Location
- Country: Russia
- Federal subject: Kamchatka Krai
- District: Penzhinsky District

Physical characteristics
- • location: Ichigem Range Koryak Highlands
- • coordinates: 63°34′36″N 163°43′03″E﻿ / ﻿63.57667°N 163.71750°E
- • elevation: 540 metres (1,770 ft)
- Mouth: Penzhina
- • coordinates: 62°33′11″N 166°32′50″E﻿ / ﻿62.55306°N 166.54722°E
- • elevation: 23 metres (75 ft)
- Length: 272 km (169 mi)
- Basin size: 12,600 km^{2} (4,900 sq mi)
- • average: 138 m^{3}/s (4,900 cu ft/s)

= Oklan =

The Oklan (Оклан; Koryak: Ыӄлан) is a river in Kamchatka Krai, Russia. The length of the river is 272 km and the area of its drainage basin is 12600 km2. It is the second most important tributary of the Penzhina after the Belaya.

The name of the river comes from the Koryak yḳlan (ыӄлан), meaning 'icy way'.

==History==
Russian Cossack explorers reached the Oklan river basin in the 17th century and built the Aklansk fort.

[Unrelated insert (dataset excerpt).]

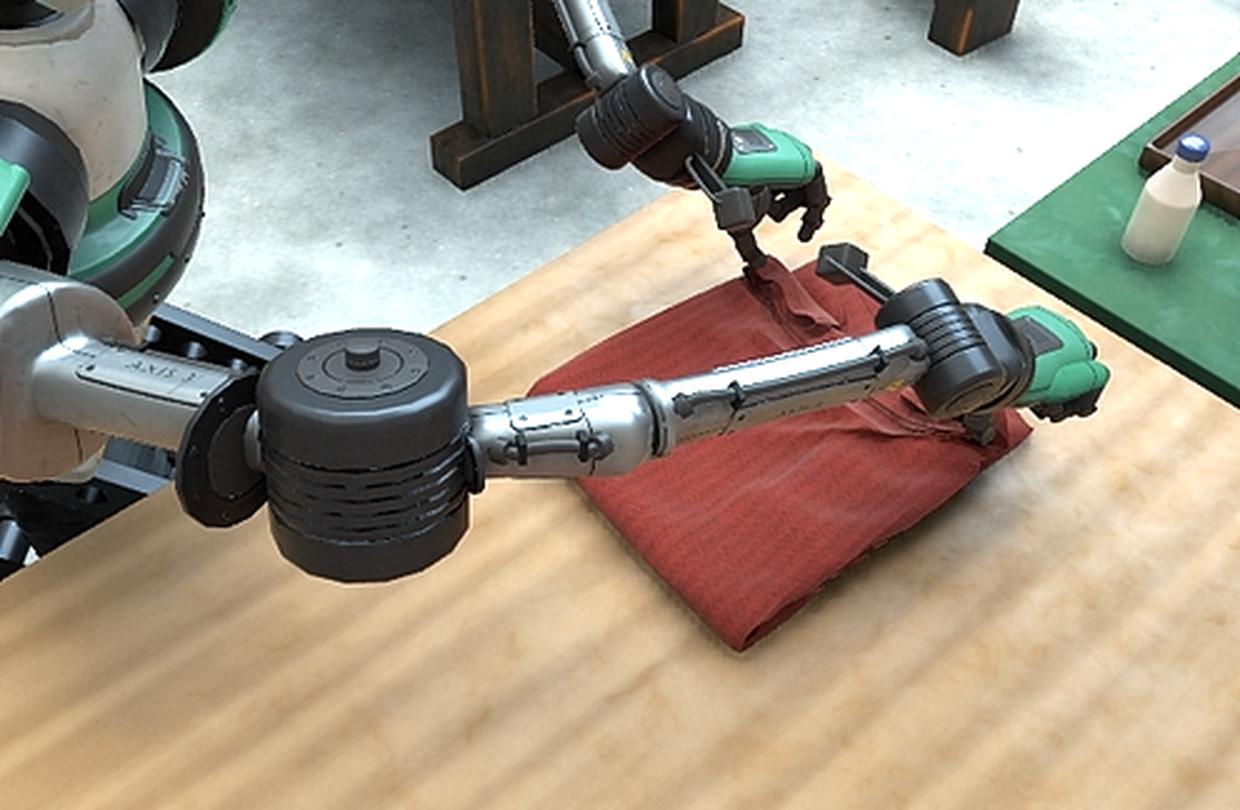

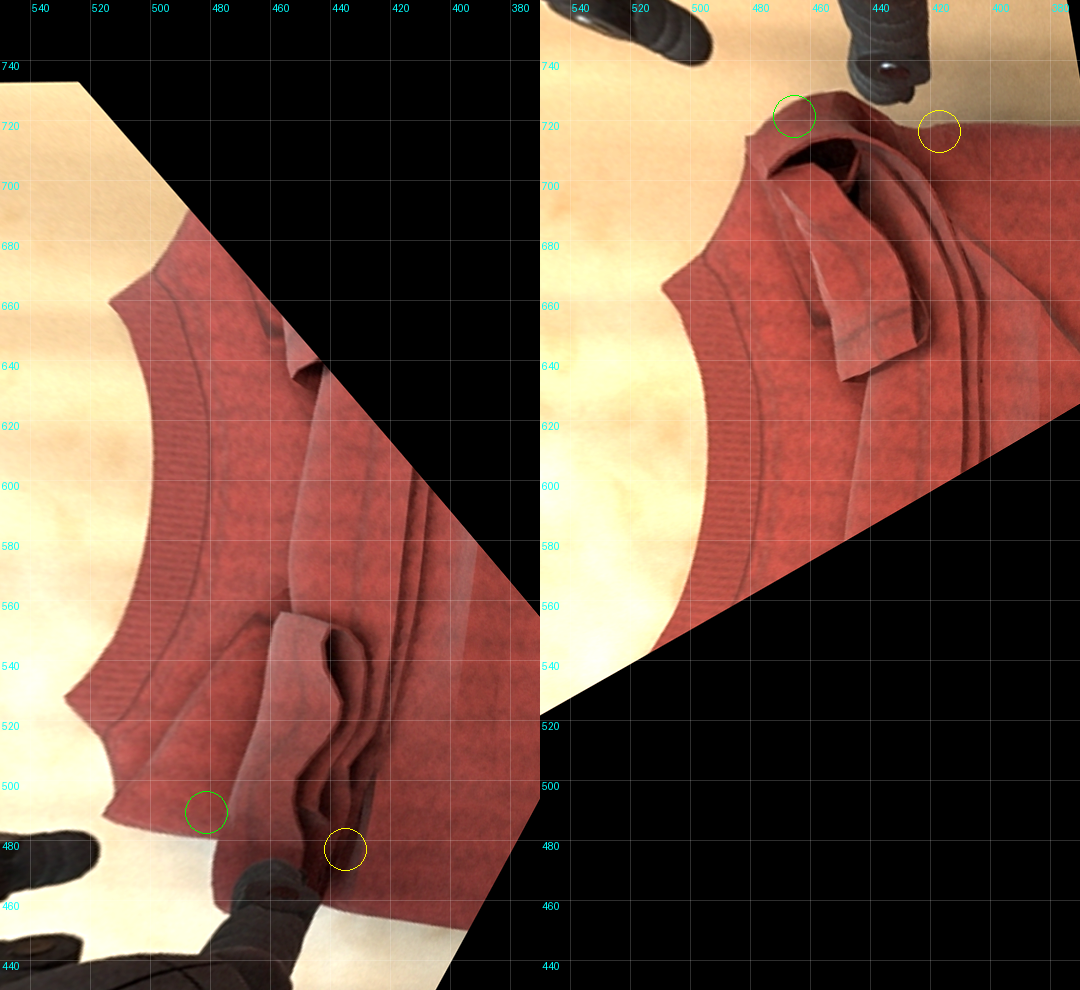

The fort was abandoned in 1804. At that time the indigenous Koryaks were engaged in reindeer herding and fishing. The settlement was revived in the 20th century as a state farm dedicated to reindeer-breeding.

==Course==
The Oklan has its source in Mount Stolovaya, located in the western part of the Ichigem Range, at the NW end of the Koryak Highlands. It flows roughly eastwards along the southern limits of the range area, descending into a swampy floodplain with numerous small lakes where it splits into branches. Finally it meets the right bank of the Penzhina 97 km from its mouth in the Bering Sea.

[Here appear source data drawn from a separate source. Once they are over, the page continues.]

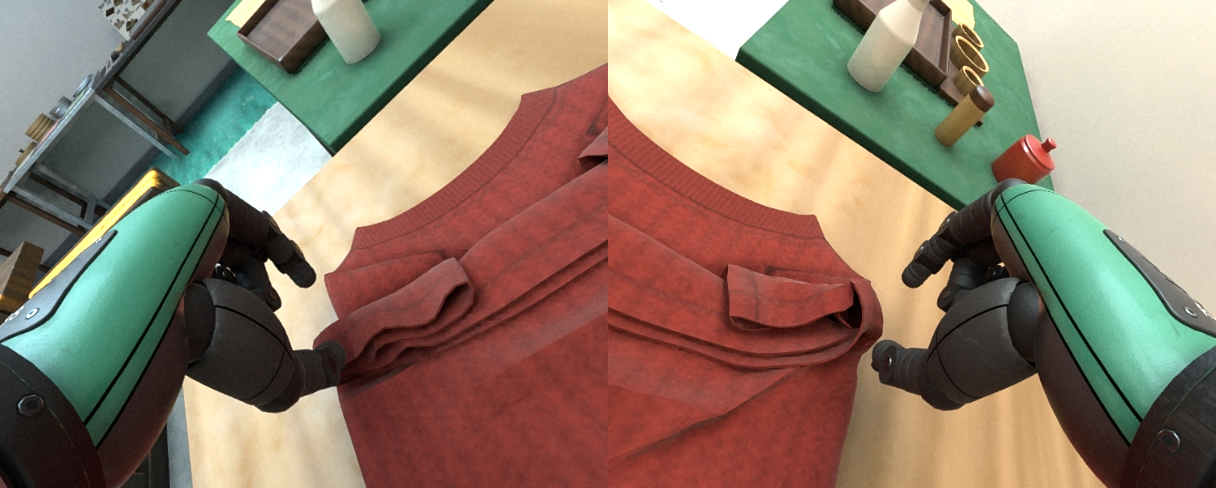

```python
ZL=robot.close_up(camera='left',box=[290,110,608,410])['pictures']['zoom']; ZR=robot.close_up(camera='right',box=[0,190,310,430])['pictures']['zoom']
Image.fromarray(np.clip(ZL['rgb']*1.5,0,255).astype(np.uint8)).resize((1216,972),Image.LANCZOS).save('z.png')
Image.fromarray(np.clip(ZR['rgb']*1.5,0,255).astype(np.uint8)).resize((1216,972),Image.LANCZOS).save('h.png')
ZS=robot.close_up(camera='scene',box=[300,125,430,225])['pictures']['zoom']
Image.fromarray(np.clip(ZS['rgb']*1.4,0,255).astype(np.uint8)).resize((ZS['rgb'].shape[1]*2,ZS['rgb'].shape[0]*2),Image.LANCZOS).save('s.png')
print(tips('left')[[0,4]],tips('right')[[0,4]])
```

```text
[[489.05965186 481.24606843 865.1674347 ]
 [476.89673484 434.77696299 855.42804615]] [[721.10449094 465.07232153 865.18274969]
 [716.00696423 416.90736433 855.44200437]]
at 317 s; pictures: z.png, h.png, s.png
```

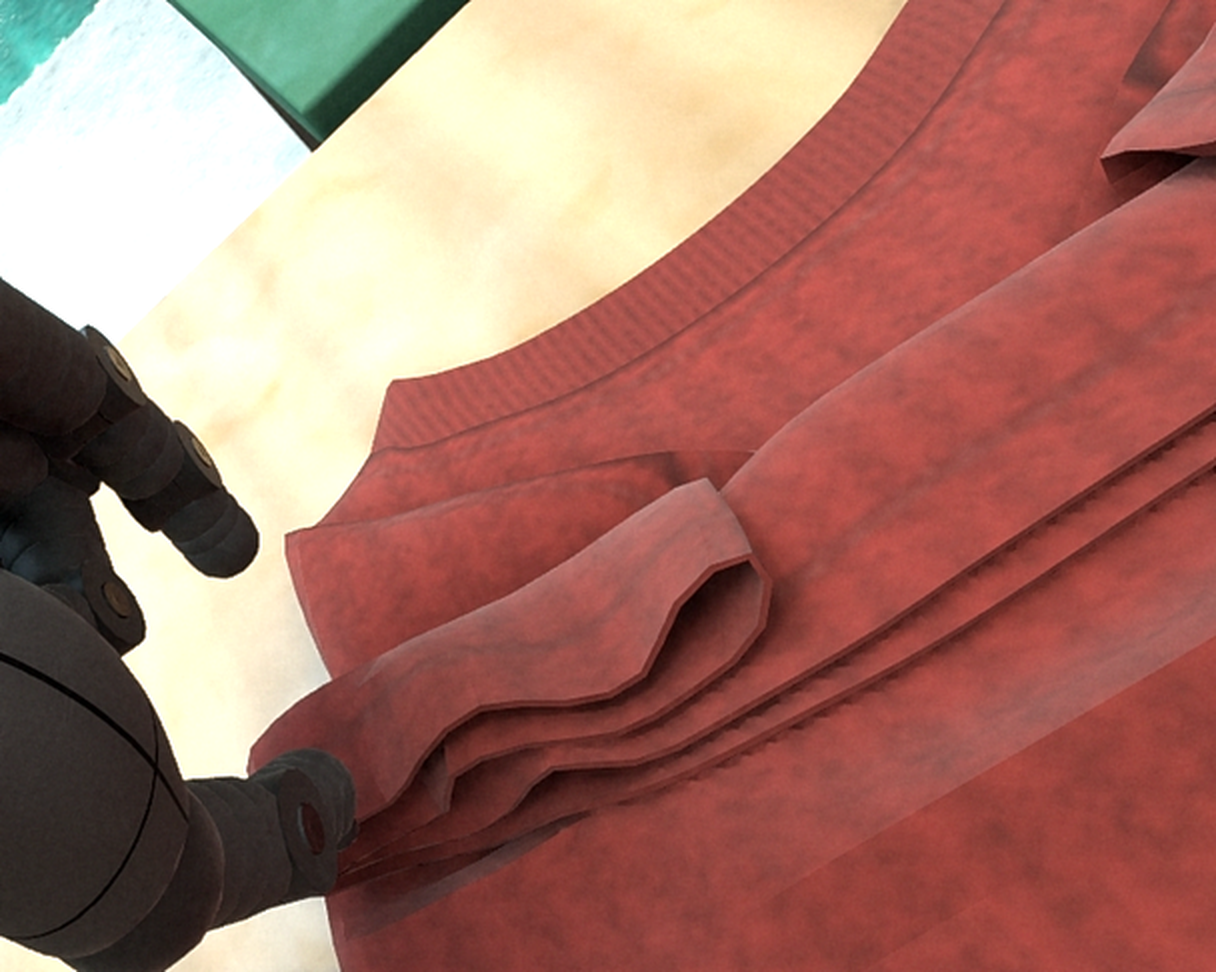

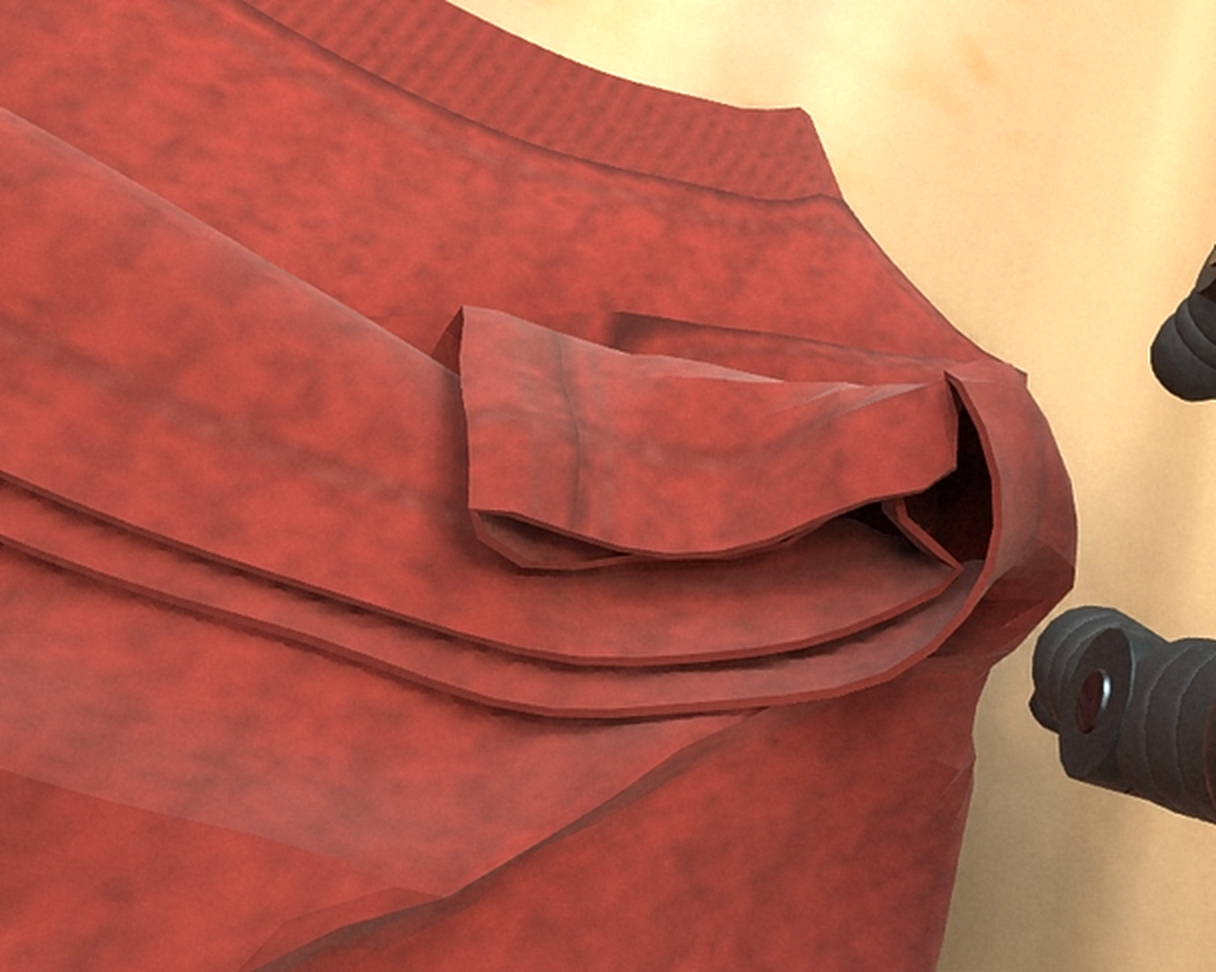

The river is fed mainly by snow and freezes in October, staying under thick ice until May. The melting of the ice in the river valley continues during the summer period. The main tributaries of the Oklan are the 62 km long Khayoklam (Хайоклан) from the right and the 91 km long Bolshoy Chalbugchan (Хайоклан) from the left.
| Basin of the Penzhina with its two main tributaries |

==Flora and fauna==
The Oklan river basin is characterized by discontinuous permafrost with tundra vegetation, including mosses, lichens, dwarf shrubs, and sedges. There are birches and poplars growing along the river banks in the floodplain.

Among the fish species in the river the pike and the grayling deserve mention.